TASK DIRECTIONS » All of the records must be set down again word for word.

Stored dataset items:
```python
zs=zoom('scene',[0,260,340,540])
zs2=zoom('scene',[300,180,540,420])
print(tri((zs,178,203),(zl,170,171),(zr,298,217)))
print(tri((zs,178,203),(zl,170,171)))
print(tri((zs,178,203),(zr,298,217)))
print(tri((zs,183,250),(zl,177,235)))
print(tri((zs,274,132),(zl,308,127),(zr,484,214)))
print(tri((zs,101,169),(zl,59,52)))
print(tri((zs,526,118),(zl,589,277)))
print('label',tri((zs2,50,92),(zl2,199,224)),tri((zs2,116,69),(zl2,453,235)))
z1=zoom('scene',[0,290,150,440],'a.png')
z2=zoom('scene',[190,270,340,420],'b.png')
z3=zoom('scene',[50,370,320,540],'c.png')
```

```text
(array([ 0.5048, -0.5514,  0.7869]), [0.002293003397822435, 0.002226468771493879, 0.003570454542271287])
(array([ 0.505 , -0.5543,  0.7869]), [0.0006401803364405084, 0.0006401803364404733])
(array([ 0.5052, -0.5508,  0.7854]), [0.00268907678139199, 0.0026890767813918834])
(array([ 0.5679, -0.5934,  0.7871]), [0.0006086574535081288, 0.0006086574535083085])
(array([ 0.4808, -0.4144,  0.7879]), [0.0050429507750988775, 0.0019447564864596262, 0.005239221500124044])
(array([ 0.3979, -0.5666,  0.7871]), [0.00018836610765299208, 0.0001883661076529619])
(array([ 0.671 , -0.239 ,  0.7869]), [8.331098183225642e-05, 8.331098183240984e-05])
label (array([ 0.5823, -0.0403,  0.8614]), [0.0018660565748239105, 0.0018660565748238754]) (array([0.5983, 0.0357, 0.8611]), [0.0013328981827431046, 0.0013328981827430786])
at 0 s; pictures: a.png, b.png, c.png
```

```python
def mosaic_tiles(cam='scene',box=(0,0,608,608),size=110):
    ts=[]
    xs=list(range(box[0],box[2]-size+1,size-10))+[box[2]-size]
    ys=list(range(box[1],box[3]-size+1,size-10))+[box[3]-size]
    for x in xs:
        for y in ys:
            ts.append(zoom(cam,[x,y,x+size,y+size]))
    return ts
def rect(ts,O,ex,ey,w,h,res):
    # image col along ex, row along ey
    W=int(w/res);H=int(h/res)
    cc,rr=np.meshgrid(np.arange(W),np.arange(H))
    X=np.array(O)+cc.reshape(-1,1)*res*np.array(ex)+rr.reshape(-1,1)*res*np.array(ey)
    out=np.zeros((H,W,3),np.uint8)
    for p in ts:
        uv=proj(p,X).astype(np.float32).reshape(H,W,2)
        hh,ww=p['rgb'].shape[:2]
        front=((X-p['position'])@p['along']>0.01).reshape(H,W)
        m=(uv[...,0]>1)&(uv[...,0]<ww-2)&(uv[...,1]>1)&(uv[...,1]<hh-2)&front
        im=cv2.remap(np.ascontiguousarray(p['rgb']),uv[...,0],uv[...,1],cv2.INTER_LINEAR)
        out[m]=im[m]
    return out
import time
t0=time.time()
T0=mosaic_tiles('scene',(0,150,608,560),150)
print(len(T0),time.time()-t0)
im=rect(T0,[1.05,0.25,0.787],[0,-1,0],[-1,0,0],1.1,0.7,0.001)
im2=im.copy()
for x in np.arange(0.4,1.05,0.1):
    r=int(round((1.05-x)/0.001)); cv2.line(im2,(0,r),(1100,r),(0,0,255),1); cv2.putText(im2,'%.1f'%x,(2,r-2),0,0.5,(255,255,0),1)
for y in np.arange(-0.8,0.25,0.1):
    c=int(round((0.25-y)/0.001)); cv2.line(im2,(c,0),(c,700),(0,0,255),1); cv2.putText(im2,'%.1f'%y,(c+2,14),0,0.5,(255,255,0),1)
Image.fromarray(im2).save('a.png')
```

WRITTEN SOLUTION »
```python
zs=zoom('scene',[0,260,340,540])
zs2=zoom('scene',[300,180,540,420])
print(tri((zs,178,203),(zl,170,171),(zr,298,217)))
print(tri((zs,178,203),(zl,170,171)))
print(tri((zs,178,203),(zr,298,217)))
print(tri((zs,183,250),(zl,177,235)))
print(tri((zs,274,132),(zl,308,127),(zr,484,214)))
print(tri((zs,101,169),(zl,59,52)))
print(tri((zs,526,118),(zl,589,277)))
print('label',tri((zs2,50,92),(zl2,199,224)),tri((zs2,116,69),(zl2,453,235)))
z1=zoom('scene',[0,290,150,440],'a.png')
z2=zoom('scene',[190,270,340,420],'b.png')
z3=zoom('scene',[50,370,320,540],'c.png')
```

```text
(array([ 0.5048, -0.5514,  0.7869]), [0.002293003397822435, 0.002226468771493879, 0.003570454542271287])
(array([ 0.505 , -0.5543,  0.7869]), [0.0006401803364405084, 0.0006401803364404733])
(array([ 0.5052, -0.5508,  0.7854]), [0.00268907678139199, 0.0026890767813918834])
(array([ 0.5679, -0.5934,  0.7871]), [0.0006086574535081288, 0.0006086574535083085])
(array([ 0.4808, -0.4144,  0.7879]), [0.0050429507750988775, 0.0019447564864596262, 0.005239221500124044])
(array([ 0.3979, -0.5666,  0.7871]), [0.00018836610765299208, 0.0001883661076529619])
(array([ 0.671 , -0.239 ,  0.7869]), [8.331098183225642e-05, 8.331098183240984e-05])
label (array([ 0.5823, -0.0403,  0.8614]), [0.0018660565748239105, 0.0018660565748238754]) (array([0.5983, 0.0357, 0.8611]), [0.0013328981827431046, 0.0013328981827430786])
at 0 s; pictures: a.png, b.png, c.png
```

```python
def mosaic_tiles(cam='scene',box=(0,0,608,608),size=110):
    ts=[]
    xs=list(range(box[0],box[2]-size+1,size-10))+[box[2]-size]
    ys=list(range(box[1],box[3]-size+1,size-10))+[box[3]-size]
    for x in xs:
        for y in ys:
            ts.append(zoom(cam,[x,y,x+size,y+size]))
    return ts
def rect(ts,O,ex,ey,w,h,res):
    # image col along ex, row along ey
    W=int(w/res);H=int(h/res)
    cc,rr=np.meshgrid(np.arange(W),np.arange(H))
    X=np.array(O)+cc.reshape(-1,1)*res*np.array(ex)+rr.reshape(-1,1)*res*np.array(ey)
    out=np.zeros((H,W,3),np.uint8)
    for p in ts:
        uv=proj(p,X).astype(np.float32).reshape(H,W,2)
        hh,ww=p['rgb'].shape[:2]
        front=((X-p['position'])@p['along']>0.01).reshape(H,W)
        m=(uv[...,0]>1)&(uv[...,0]<ww-2)&(uv[...,1]>1)&(uv[...,1]<hh-2)&front
        im=cv2.remap(np.ascontiguousarray(p['rgb']),uv[...,0],uv[...,1],cv2.INTER_LINEAR)
        out[m]=im[m]
    return out
import time
t0=time.time()
T0=mosaic_tiles('scene',(0,150,608,560),150)
print(len(T0),time.time()-t0)
im=rect(T0,[1.05,0.25,0.787],[0,-1,0],[-1,0,0],1.1,0.7,0.001)
im2=im.copy()
for x in np.arange(0.4,1.05,0.1):
    r=int(round((1.05-x)/0.001)); cv2.line(im2,(0,r),(1100,r),(0,0,255),1); cv2.putText(im2,'%.1f'%x,(2,r-2),0,0.5,(255,255,0),1)
for y in np.arange(-0.8,0.25,0.1):
    c=int(round((0.25-y)/0.001)); cv2.line(im2,(c,0),(c,700),(0,0,255),1); cv2.putText(im2,'%.1f'%y,(c+2,14),0,0.5,(255,255,0),1)
Image.fromarray(im2).save('a.png')
```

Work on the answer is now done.